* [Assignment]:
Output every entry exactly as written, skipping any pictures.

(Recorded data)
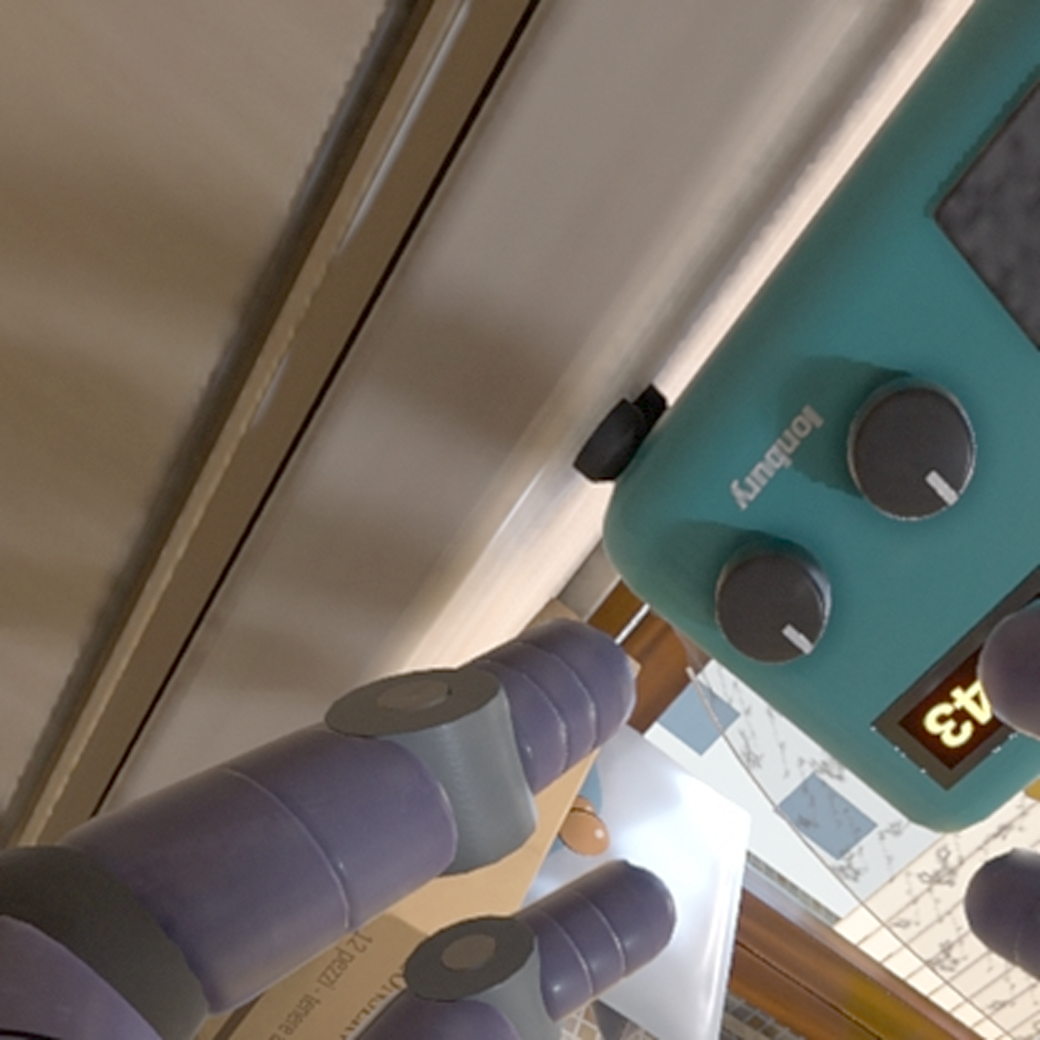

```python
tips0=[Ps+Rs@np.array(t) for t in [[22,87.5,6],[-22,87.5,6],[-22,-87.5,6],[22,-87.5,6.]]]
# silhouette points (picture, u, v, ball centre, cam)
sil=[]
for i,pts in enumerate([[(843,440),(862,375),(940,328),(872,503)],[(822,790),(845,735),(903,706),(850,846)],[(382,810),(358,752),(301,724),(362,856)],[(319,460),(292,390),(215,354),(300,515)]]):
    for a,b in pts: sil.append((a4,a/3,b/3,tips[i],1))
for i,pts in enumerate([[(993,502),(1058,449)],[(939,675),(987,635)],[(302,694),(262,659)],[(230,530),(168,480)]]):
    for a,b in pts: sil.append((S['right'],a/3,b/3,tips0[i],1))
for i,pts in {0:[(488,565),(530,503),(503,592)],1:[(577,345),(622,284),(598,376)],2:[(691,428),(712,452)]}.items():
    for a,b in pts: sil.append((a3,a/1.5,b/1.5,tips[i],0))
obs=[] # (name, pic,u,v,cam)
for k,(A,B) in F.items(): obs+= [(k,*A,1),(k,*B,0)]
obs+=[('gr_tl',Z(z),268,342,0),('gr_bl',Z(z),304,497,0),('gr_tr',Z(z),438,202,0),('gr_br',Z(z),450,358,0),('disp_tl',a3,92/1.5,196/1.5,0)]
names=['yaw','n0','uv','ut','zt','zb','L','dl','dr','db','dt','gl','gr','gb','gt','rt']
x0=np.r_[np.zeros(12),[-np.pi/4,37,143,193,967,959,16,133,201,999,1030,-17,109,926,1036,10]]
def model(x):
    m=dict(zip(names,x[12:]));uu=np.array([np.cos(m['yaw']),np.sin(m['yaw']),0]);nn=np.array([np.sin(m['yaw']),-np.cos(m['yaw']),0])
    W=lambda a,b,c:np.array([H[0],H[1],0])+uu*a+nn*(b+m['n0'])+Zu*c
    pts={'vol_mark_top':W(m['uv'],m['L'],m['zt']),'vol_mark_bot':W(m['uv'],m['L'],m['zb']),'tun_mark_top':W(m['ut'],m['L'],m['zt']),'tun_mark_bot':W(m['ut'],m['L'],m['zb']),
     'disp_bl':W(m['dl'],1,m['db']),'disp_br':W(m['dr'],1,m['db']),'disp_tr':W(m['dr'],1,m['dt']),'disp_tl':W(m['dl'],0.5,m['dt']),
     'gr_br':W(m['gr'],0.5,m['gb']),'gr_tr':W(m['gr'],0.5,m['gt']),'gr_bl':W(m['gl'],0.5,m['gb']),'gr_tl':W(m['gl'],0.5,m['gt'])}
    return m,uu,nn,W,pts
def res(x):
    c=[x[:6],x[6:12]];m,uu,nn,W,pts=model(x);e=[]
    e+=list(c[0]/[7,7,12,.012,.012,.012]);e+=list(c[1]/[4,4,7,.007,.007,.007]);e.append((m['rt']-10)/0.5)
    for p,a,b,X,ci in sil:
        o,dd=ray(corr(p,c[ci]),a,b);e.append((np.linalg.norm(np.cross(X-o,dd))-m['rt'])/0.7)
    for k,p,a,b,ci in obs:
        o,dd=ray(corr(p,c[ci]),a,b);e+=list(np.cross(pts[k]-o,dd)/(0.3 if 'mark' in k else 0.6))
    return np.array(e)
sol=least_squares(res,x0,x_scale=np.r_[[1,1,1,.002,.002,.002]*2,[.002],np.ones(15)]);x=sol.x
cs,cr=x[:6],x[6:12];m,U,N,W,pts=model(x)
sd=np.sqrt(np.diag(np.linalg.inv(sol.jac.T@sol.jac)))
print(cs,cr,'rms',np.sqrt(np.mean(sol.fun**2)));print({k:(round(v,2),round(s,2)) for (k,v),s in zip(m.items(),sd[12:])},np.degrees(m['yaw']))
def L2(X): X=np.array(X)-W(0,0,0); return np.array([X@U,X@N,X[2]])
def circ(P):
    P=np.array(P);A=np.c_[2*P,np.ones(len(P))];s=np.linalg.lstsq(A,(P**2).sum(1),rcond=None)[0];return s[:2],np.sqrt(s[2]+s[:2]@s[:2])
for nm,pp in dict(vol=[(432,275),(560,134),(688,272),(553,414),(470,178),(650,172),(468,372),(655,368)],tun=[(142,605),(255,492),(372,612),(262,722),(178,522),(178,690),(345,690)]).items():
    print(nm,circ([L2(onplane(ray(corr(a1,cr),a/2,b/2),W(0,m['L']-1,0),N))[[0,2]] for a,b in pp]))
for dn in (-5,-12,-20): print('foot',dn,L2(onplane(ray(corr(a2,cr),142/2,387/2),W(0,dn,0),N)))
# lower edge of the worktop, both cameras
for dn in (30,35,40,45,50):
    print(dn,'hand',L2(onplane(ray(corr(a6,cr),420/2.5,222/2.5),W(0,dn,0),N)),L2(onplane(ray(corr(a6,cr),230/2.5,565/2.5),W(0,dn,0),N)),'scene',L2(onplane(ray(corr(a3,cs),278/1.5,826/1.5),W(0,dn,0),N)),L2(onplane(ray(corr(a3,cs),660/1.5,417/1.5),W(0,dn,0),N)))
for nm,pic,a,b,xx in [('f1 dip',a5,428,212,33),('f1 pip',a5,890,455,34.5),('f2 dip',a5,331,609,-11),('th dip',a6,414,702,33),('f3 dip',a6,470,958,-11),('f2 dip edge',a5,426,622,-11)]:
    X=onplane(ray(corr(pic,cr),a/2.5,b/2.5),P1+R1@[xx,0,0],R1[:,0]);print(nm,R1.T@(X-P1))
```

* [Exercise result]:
```python
tips0=[Ps+Rs@np.array(t) for t in [[22,87.5,6],[-22,87.5,6],[-22,-87.5,6],[22,-87.5,6.]]]
# silhouette points (picture, u, v, ball centre, cam)
sil=[]
for i,pts in enumerate([[(843,440),(862,375),(940,328),(872,503)],[(822,790),(845,735),(903,706),(850,846)],[(382,810),(358,752),(301,724),(362,856)],[(319,460),(292,390),(215,354),(300,515)]]):
    for a,b in pts: sil.append((a4,a/3,b/3,tips[i],1))
for i,pts in enumerate([[(993,502),(1058,449)],[(939,675),(987,635)],[(302,694),(262,659)],[(230,530),(168,480)]]):
    for a,b in pts: sil.append((S['right'],a/3,b/3,tips0[i],1))
for i,pts in {0:[(488,565),(530,503),(503,592)],1:[(577,345),(622,284),(598,376)],2:[(691,428),(712,452)]}.items():
    for a,b in pts: sil.append((a3,a/1.5,b/1.5,tips[i],0))
obs=[] # (name, pic,u,v,cam)
for k,(A,B) in F.items(): obs+= [(k,*A,1),(k,*B,0)]
obs+=[('gr_tl',Z(z),268,342,0),('gr_bl',Z(z),304,497,0),('gr_tr',Z(z),438,202,0),('gr_br',Z(z),450,358,0),('disp_tl',a3,92/1.5,196/1.5,0)]
names=['yaw','n0','uv','ut','zt','zb','L','dl','dr','db','dt','gl','gr','gb','gt','rt']
x0=np.r_[np.zeros(12),[-np.pi/4,37,143,193,967,959,16,133,201,999,1030,-17,109,926,1036,10]]
def model(x):
    m=dict(zip(names,x[12:]));uu=np.array([np.cos(m['yaw']),np.sin(m['yaw']),0]);nn=np.array([np.sin(m['yaw']),-np.cos(m['yaw']),0])
    W=lambda a,b,c:np.array([H[0],H[1],0])+uu*a+nn*(b+m['n0'])+Zu*c
    pts={'vol_mark_top':W(m['uv'],m['L'],m['zt']),'vol_mark_bot':W(m['uv'],m['L'],m['zb']),'tun_mark_top':W(m['ut'],m['L'],m['zt']),'tun_mark_bot':W(m['ut'],m['L'],m['zb']),
     'disp_bl':W(m['dl'],1,m['db']),'disp_br':W(m['dr'],1,m['db']),'disp_tr':W(m['dr'],1,m['dt']),'disp_tl':W(m['dl'],0.5,m['dt']),
     'gr_br':W(m['gr'],0.5,m['gb']),'gr_tr':W(m['gr'],0.5,m['gt']),'gr_bl':W(m['gl'],0.5,m['gb']),'gr_tl':W(m['gl'],0.5,m['gt'])}
    return m,uu,nn,W,pts
def res(x):
    c=[x[:6],x[6:12]];m,uu,nn,W,pts=model(x);e=[]
    e+=list(c[0]/[7,7,12,.012,.012,.012]);e+=list(c[1]/[4,4,7,.007,.007,.007]);e.append((m['rt']-10)/0.5)
    for p,a,b,X,ci in sil:
        o,dd=ray(corr(p,c[ci]),a,b);e.append((np.linalg.norm(np.cross(X-o,dd))-m['rt'])/0.7)
    for k,p,a,b,ci in obs:
        o,dd=ray(corr(p,c[ci]),a,b);e+=list(np.cross(pts[k]-o,dd)/(0.3 if 'mark' in k else 0.6))
    return np.array(e)
sol=least_squares(res,x0,x_scale=np.r_[[1,1,1,.002,.002,.002]*2,[.002],np.ones(15)]);x=sol.x
cs,cr=x[:6],x[6:12];m,U,N,W,pts=model(x)
sd=np.sqrt(np.diag(np.linalg.inv(sol.jac.T@sol.jac)))
print(cs,cr,'rms',np.sqrt(np.mean(sol.fun**2)));print({k:(round(v,2),round(s,2)) for (k,v),s in zip(m.items(),sd[12:])},np.degrees(m['yaw']))
def L2(X): X=np.array(X)-W(0,0,0); return np.array([X@U,X@N,X[2]])
def circ(P):
    P=np.array(P);A=np.c_[2*P,np.ones(len(P))];s=np.linalg.lstsq(A,(P**2).sum(1),rcond=None)[0];return s[:2],np.sqrt(s[2]+s[:2]@s[:2])
for nm,pp in dict(vol=[(432,275),(560,134),(688,272),(553,414),(470,178),(650,172),(468,372),(655,368)],tun=[(142,605),(255,492),(372,612),(262,722),(178,522),(178,690),(345,690)]).items():
    print(nm,circ([L2(onplane(ray(corr(a1,cr),a/2,b/2),W(0,m['L']-1,0),N))[[0,2]] for a,b in pp]))
for dn in (-5,-12,-20): print('foot',dn,L2(onplane(ray(corr(a2,cr),142/2,387/2),W(0,dn,0),N)))
# lower edge of the worktop, both cameras
for dn in (30,35,40,45,50):
    print(dn,'hand',L2(onplane(ray(corr(a6,cr),420/2.5,222/2.5),W(0,dn,0),N)),L2(onplane(ray(corr(a6,cr),230/2.5,565/2.5),W(0,dn,0),N)),'scene',L2(onplane(ray(corr(a3,cs),278/1.5,826/1.5),W(0,dn,0),N)),L2(onplane(ray(corr(a3,cs),660/1.5,417/1.5),W(0,dn,0),N)))
for nm,pic,a,b,xx in [('f1 dip',a5,428,212,33),('f1 pip',a5,890,455,34.5),('f2 dip',a5,331,609,-11),('th dip',a6,414,702,33),('f3 dip',a6,470,958,-11),('f2 dip edge',a5,426,622,-11)]:
    X=onplane(ray(corr(pic,cr),a/2.5,b/2.5),P1+R1@[xx,0,0],R1[:,0]);print(nm,R1.T@(X-P1))
```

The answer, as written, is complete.